Career highlights and awards
- 2× All-Star (1962, 1962²); 5× Gold Glove Award (1960–1964);

= Jim Landis =

American baseball player (1934–2017)

James Henry Landis (March 9, 1934 – October 7, 2017) was an American professional baseball player. Landis played in Major League Baseball (MLB) as a center fielder on six teams from 1957 through 1967. While playing eight seasons for the Chicago White Sox, he was an American League (AL) All-Star in 1962 and an AL Gold Glove Award winner five consecutive seasons. Landis is considered to be one of the best defensive center fielders in major-league history.
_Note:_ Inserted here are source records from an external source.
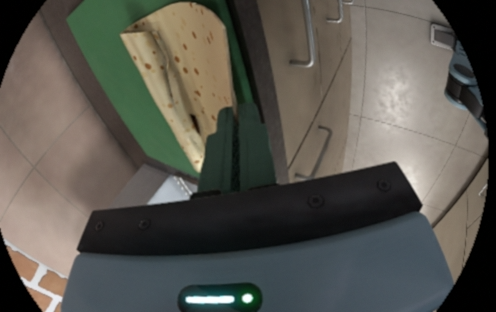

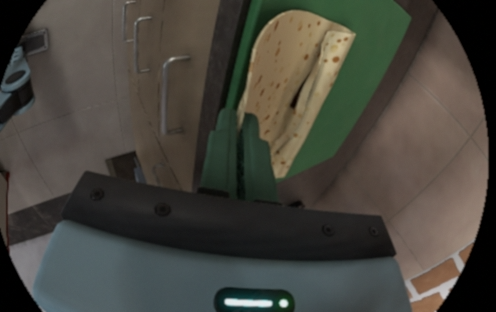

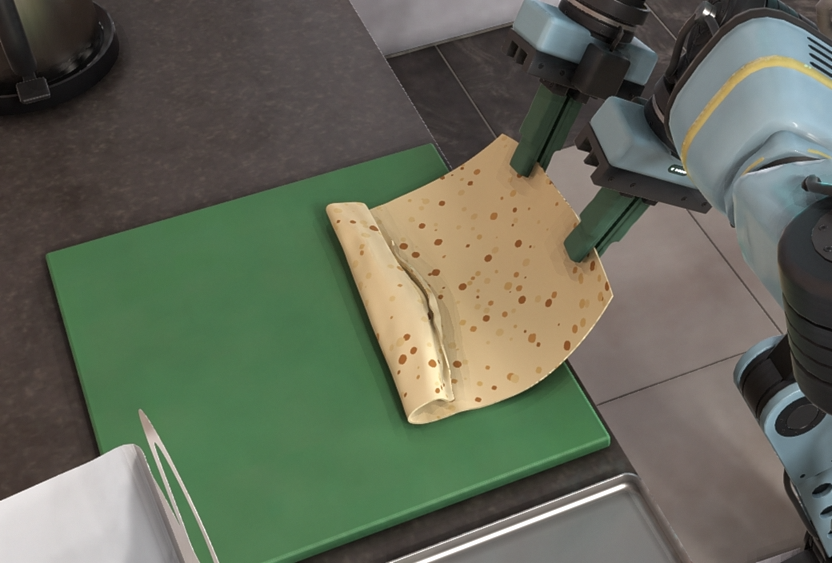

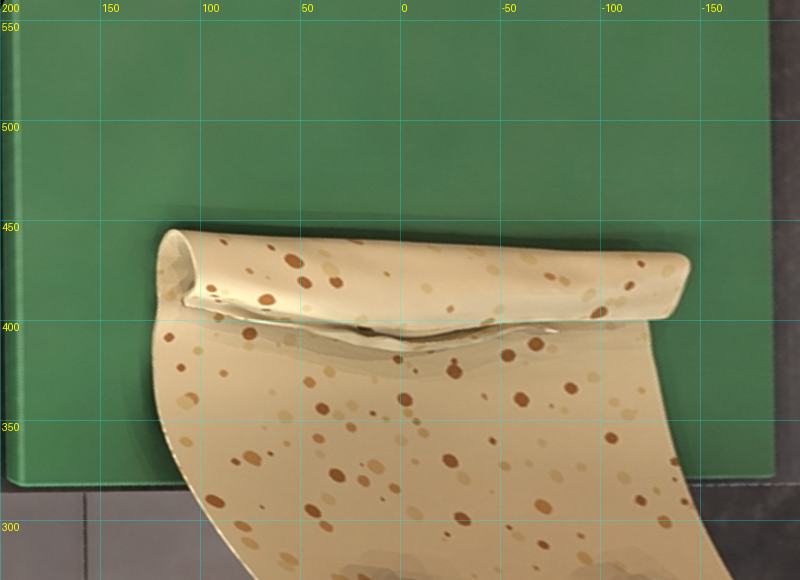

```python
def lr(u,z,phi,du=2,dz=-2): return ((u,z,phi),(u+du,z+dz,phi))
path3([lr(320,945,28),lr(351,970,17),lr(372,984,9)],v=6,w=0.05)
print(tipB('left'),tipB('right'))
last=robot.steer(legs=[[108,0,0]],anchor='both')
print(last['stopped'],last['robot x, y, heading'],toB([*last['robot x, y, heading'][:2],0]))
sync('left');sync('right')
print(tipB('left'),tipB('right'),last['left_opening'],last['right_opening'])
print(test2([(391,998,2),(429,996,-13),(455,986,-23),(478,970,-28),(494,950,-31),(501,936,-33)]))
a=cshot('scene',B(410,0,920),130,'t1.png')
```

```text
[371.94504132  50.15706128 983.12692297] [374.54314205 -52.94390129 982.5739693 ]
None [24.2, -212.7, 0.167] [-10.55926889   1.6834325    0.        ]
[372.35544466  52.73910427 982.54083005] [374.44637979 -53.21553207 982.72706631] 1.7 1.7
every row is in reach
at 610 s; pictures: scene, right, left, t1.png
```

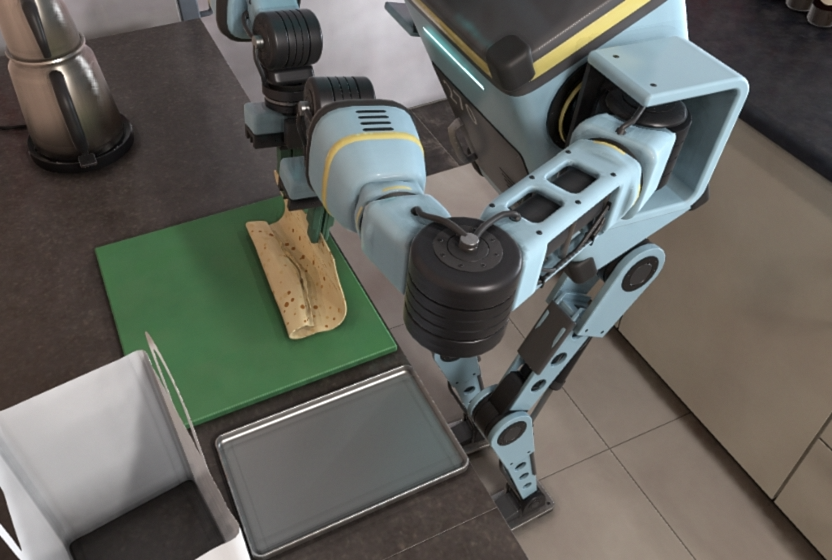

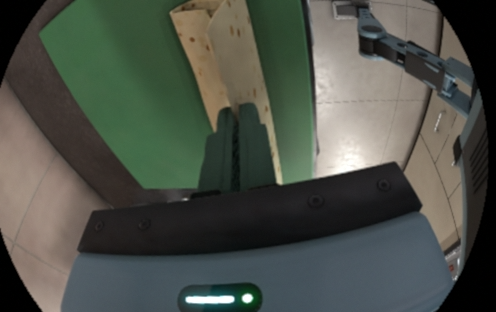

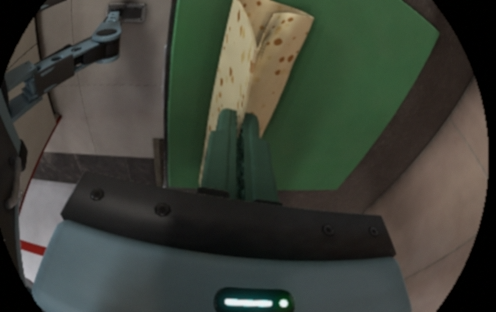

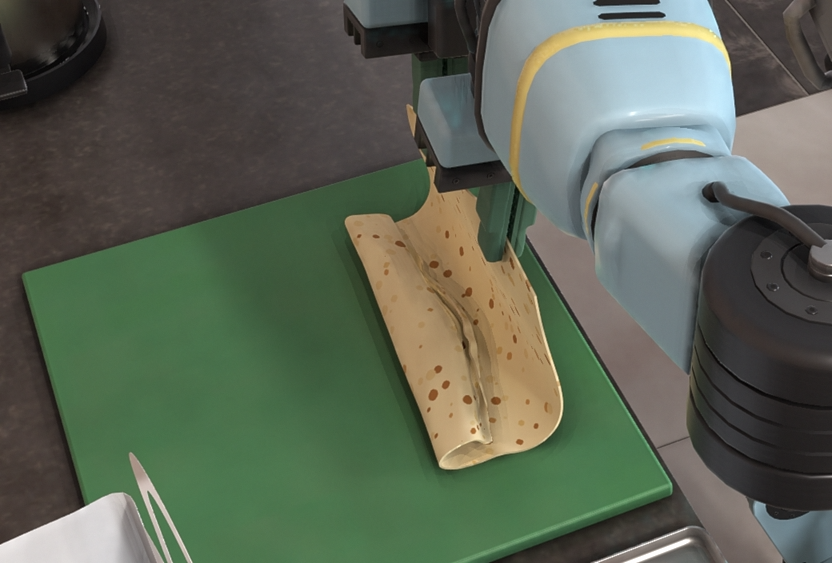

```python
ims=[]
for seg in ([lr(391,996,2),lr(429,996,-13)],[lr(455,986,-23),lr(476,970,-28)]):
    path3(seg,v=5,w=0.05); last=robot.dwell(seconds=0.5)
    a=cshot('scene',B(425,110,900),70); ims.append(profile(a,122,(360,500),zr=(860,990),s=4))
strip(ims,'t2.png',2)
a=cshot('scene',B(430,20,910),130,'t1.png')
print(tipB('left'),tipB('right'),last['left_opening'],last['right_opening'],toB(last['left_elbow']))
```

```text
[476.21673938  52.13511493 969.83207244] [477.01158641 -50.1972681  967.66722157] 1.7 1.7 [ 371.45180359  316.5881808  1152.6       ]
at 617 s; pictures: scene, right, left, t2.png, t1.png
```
Landis attended Richmond High School in Richmond, California where he starred in baseball as a third baseman and Contra Costa College in San Pablo, California. He was signed by the White Sox as an amateur free agent in 1952. Landis served in the U.S. Army during the Korean Conflict in 1954 and 1955, and was stationed in Alaska before beginning his major league career.

==Major League career==
Landis began his career in the major leagues playing for the Chicago White Sox in 1957, where he remained for seven more seasons. He helped the "Go-Go White Sox" win the 1959 American League Pennant, hitting .272 with 26 doubles. He led the American League that season with 13 sacrifice hits and 426 and 420 putouts as a center fielder and an outfielder, and hit .292 during the 1959 World Series against the Los Angeles Dodgers.
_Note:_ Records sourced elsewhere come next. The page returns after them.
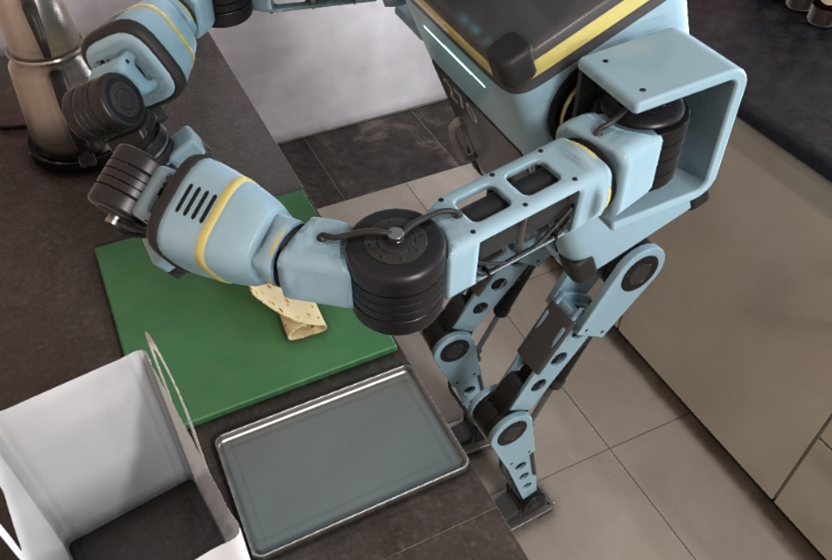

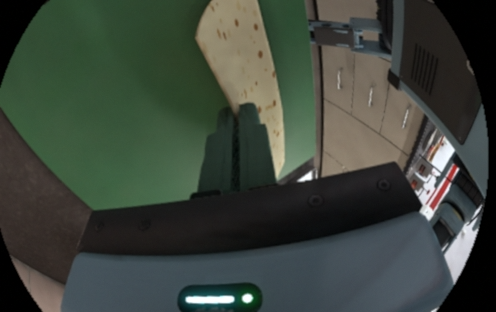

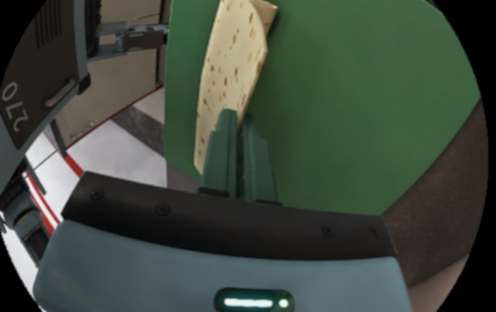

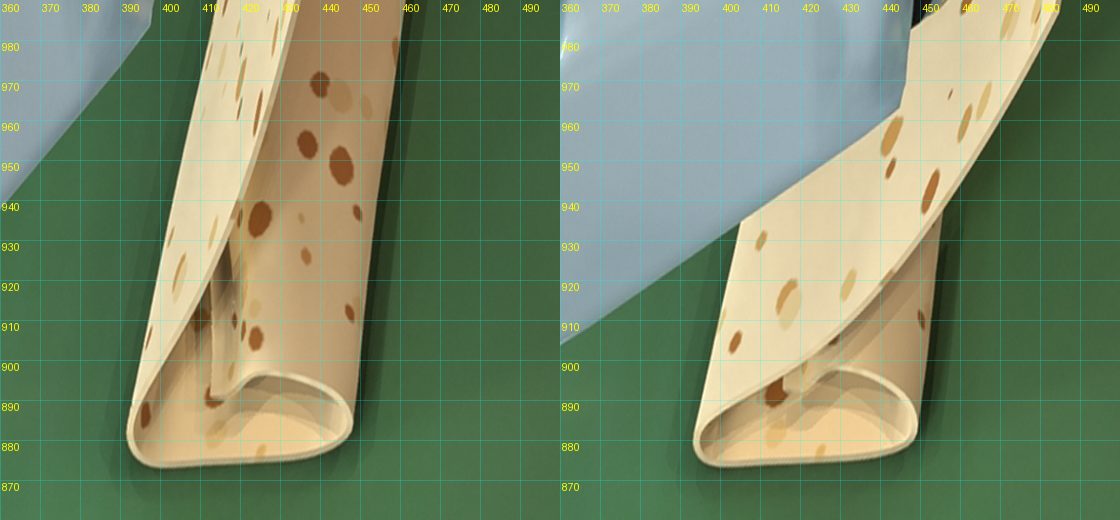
In the 1960 season, he hit .253 and had 23 stolen bases. In 1961, he hit .283 with 22 home runs, 8 triples, 85 RBIs, and won his first of five consecutive American League Gold Glove Awards. In 1962, he played in two All-Star games. In 1963, Landis led the American League in fielding with a .993 fielding average both as a center fielder and an outfielder.

Landis was traded on January 20, 1965 to the Kansas City Athletics, where he played one season. He also played one season for the Cleveland Indians in 1966. In 1967, he finished his 11-year major league career playing for three teams: The Houston Astros, Detroit Tigers, and the Boston Red Sox.

Known more for his defensive abilities, Landis posted a .989 fielding percentage at all three outfield positions in his major league career.

== Later years ==
Landis went into the safety sign business for several years after playing professional baseball and also coached for Babe Ruth League baseball. He made his home in Napa, California, with his wife Sandy (née Foster).

== Death ==
Landis died from lung cancer at his home in Napa on October 7, 2017, the day after his 61st wedding anniversary, following a 3-month illness. He was 83.

== Legacy ==
The Chicago White Sox announced on September 30, 2000, that Jim Landis and 26 other former and active White Sox players were members of the Chicago White Sox All-Century Team. He was honored by fans in Chicago as "The Best All-Time Chicago Center Fielder".

Landis was mentioned in a 1991 episode of the 6th season of Married... with Children, "If I Could See Me Now". As Al watches TV, the announcer asks a sports trivia question, "Who played centerfield for the '59 White Sox?" Al correctly gives Landis' name.